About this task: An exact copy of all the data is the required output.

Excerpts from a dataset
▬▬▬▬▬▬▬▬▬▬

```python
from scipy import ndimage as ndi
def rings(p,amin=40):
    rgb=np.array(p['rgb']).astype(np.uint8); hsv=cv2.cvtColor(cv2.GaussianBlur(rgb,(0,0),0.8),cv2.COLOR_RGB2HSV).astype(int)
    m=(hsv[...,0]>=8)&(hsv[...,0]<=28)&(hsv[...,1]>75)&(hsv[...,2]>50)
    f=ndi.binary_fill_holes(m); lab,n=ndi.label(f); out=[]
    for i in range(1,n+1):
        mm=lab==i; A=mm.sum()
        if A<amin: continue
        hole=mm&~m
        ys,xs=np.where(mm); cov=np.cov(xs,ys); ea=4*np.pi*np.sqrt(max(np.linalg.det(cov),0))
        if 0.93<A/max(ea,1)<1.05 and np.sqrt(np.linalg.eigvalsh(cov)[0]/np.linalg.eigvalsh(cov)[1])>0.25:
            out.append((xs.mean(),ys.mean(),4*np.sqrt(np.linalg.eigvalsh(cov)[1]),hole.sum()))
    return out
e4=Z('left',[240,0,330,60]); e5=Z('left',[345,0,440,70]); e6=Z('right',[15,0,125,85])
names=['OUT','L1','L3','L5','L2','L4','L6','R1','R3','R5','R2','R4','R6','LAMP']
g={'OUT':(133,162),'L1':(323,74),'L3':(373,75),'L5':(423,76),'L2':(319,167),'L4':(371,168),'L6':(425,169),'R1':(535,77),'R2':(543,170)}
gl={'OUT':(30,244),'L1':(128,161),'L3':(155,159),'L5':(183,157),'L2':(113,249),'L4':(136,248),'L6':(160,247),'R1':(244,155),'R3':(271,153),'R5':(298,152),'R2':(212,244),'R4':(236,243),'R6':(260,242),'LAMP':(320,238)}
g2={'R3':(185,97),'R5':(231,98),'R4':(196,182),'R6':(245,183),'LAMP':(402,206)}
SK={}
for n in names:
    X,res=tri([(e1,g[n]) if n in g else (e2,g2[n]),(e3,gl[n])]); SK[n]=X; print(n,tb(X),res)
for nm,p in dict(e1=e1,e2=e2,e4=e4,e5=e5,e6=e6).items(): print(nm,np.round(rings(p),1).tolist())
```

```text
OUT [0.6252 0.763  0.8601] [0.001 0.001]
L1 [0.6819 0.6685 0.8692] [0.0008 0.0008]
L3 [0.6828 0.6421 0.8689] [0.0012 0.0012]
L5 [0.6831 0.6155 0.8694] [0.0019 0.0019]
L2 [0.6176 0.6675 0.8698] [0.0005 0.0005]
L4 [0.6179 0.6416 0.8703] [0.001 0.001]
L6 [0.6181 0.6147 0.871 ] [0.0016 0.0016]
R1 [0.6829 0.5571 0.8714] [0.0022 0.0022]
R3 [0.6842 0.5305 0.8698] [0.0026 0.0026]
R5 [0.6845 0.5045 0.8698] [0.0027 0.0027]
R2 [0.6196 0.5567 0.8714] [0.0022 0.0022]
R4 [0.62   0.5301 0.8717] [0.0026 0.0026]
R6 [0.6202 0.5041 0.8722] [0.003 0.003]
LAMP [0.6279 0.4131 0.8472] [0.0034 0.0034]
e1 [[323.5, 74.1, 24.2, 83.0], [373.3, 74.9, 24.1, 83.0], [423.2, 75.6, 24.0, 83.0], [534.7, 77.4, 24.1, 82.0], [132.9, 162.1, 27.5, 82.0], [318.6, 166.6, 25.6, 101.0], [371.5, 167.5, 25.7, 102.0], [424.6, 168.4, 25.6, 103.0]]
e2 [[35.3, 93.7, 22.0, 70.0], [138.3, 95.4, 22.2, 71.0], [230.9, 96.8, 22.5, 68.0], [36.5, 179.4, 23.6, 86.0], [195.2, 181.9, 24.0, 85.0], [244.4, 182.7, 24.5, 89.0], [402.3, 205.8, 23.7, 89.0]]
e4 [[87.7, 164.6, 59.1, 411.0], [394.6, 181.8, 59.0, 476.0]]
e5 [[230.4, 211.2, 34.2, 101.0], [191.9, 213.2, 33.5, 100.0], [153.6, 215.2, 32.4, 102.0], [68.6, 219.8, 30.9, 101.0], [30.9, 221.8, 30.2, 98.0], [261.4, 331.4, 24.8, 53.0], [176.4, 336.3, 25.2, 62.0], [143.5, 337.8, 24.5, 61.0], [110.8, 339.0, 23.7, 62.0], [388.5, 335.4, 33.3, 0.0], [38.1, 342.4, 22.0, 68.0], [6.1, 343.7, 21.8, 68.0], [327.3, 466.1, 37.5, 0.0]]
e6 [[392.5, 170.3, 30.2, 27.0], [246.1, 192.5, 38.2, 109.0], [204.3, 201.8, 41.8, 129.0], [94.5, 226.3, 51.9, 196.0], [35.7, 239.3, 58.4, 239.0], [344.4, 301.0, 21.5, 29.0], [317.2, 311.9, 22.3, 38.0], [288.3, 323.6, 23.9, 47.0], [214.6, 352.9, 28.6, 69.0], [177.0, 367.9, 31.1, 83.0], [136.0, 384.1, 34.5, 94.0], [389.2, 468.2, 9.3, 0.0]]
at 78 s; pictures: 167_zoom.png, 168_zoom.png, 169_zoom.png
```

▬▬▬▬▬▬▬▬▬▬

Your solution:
```python
from scipy import ndimage as ndi
def rings(p,amin=40):
    rgb=np.array(p['rgb']).astype(np.uint8); hsv=cv2.cvtColor(cv2.GaussianBlur(rgb,(0,0),0.8),cv2.COLOR_RGB2HSV).astype(int)
    m=(hsv[...,0]>=8)&(hsv[...,0]<=28)&(hsv[...,1]>75)&(hsv[...,2]>50)
    f=ndi.binary_fill_holes(m); lab,n=ndi.label(f); out=[]
    for i in range(1,n+1):
        mm=lab==i; A=mm.sum()
        if A<amin: continue
        hole=mm&~m
        ys,xs=np.where(mm); cov=np.cov(xs,ys); ea=4*np.pi*np.sqrt(max(np.linalg.det(cov),0))
        if 0.93<A/max(ea,1)<1.05 and np.sqrt(np.linalg.eigvalsh(cov)[0]/np.linalg.eigvalsh(cov)[1])>0.25:
            out.append((xs.mean(),ys.mean(),4*np.sqrt(np.linalg.eigvalsh(cov)[1]),hole.sum()))
    return out
e4=Z('left',[240,0,330,60]); e5=Z('left',[345,0,440,70]); e6=Z('right',[15,0,125,85])
names=['OUT','L1','L3','L5','L2','L4','L6','R1','R3','R5','R2','R4','R6','LAMP']
g={'OUT':(133,162),'L1':(323,74),'L3':(373,75),'L5':(423,76),'L2':(319,167),'L4':(371,168),'L6':(425,169),'R1':(535,77),'R2':(543,170)}
gl={'OUT':(30,244),'L1':(128,161),'L3':(155,159),'L5':(183,157),'L2':(113,249),'L4':(136,248),'L6':(160,247),'R1':(244,155),'R3':(271,153),'R5':(298,152),'R2':(212,244),'R4':(236,243),'R6':(260,242),'LAMP':(320,238)}
g2={'R3':(185,97),'R5':(231,98),'R4':(196,182),'R6':(245,183),'LAMP':(402,206)}
SK={}
for n in names:
    X,res=tri([(e1,g[n]) if n in g else (e2,g2[n]),(e3,gl[n])]); SK[n]=X; print(n,tb(X),res)
for nm,p in dict(e1=e1,e2=e2,e4=e4,e5=e5,e6=e6).items(): print(nm,np.round(rings(p),1).tolist())
```

```text
OUT [0.6252 0.763  0.8601] [0.001 0.001]
L1 [0.6819 0.6685 0.8692] [0.0008 0.0008]
L3 [0.6828 0.6421 0.8689] [0.0012 0.0012]
L5 [0.6831 0.6155 0.8694] [0.0019 0.0019]
L2 [0.6176 0.6675 0.8698] [0.0005 0.0005]
L4 [0.6179 0.6416 0.8703] [0.001 0.001]
L6 [0.6181 0.6147 0.871 ] [0.0016 0.0016]
R1 [0.6829 0.5571 0.8714] [0.0022 0.0022]
R3 [0.6842 0.5305 0.8698] [0.0026 0.0026]
R5 [0.6845 0.5045 0.8698] [0.0027 0.0027]
R2 [0.6196 0.5567 0.8714] [0.0022 0.0022]
R4 [0.62   0.5301 0.8717] [0.0026 0.0026]
R6 [0.6202 0.5041 0.8722] [0.003 0.003]
LAMP [0.6279 0.4131 0.8472] [0.0034 0.0034]
e1 [[323.5, 74.1, 24.2, 83.0], [373.3, 74.9, 24.1, 83.0], [423.2, 75.6, 24.0, 83.0], [534.7, 77.4, 24.1, 82.0], [132.9, 162.1, 27.5, 82.0], [318.6, 166.6, 25.6, 101.0], [371.5, 167.5, 25.7, 102.0], [424.6, 168.4, 25.6, 103.0]]
e2 [[35.3, 93.7, 22.0, 70.0], [138.3, 95.4, 22.2, 71.0], [230.9, 96.8, 22.5, 68.0], [36.5, 179.4, 23.6, 86.0], [195.2, 181.9, 24.0, 85.0], [244.4, 182.7, 24.5, 89.0], [402.3, 205.8, 23.7, 89.0]]
e4 [[87.7, 164.6, 59.1, 411.0], [394.6, 181.8, 59.0, 476.0]]
e5 [[230.4, 211.2, 34.2, 101.0], [191.9, 213.2, 33.5, 100.0], [153.6, 215.2, 32.4, 102.0], [68.6, 219.8, 30.9, 101.0], [30.9, 221.8, 30.2, 98.0], [261.4, 331.4, 24.8, 53.0], [176.4, 336.3, 25.2, 62.0], [143.5, 337.8, 24.5, 61.0], [110.8, 339.0, 23.7, 62.0], [388.5, 335.4, 33.3, 0.0], [38.1, 342.4, 22.0, 68.0], [6.1, 343.7, 21.8, 68.0], [327.3, 466.1, 37.5, 0.0]]
e6 [[392.5, 170.3, 30.2, 27.0], [246.1, 192.5, 38.2, 109.0], [204.3, 201.8, 41.8, 129.0], [94.5, 226.3, 51.9, 196.0], [35.7, 239.3, 58.4, 239.0], [344.4, 301.0, 21.5, 29.0], [317.2, 311.9, 22.3, 38.0], [288.3, 323.6, 23.9, 47.0], [214.6, 352.9, 28.6, 69.0], [177.0, 367.9, 31.1, 83.0], [136.0, 384.1, 34.5, 94.0], [389.2, 468.2, 9.3, 0.0]]
at 78 s; pictures: 167_zoom.png, 168_zoom.png, 169_zoom.png
```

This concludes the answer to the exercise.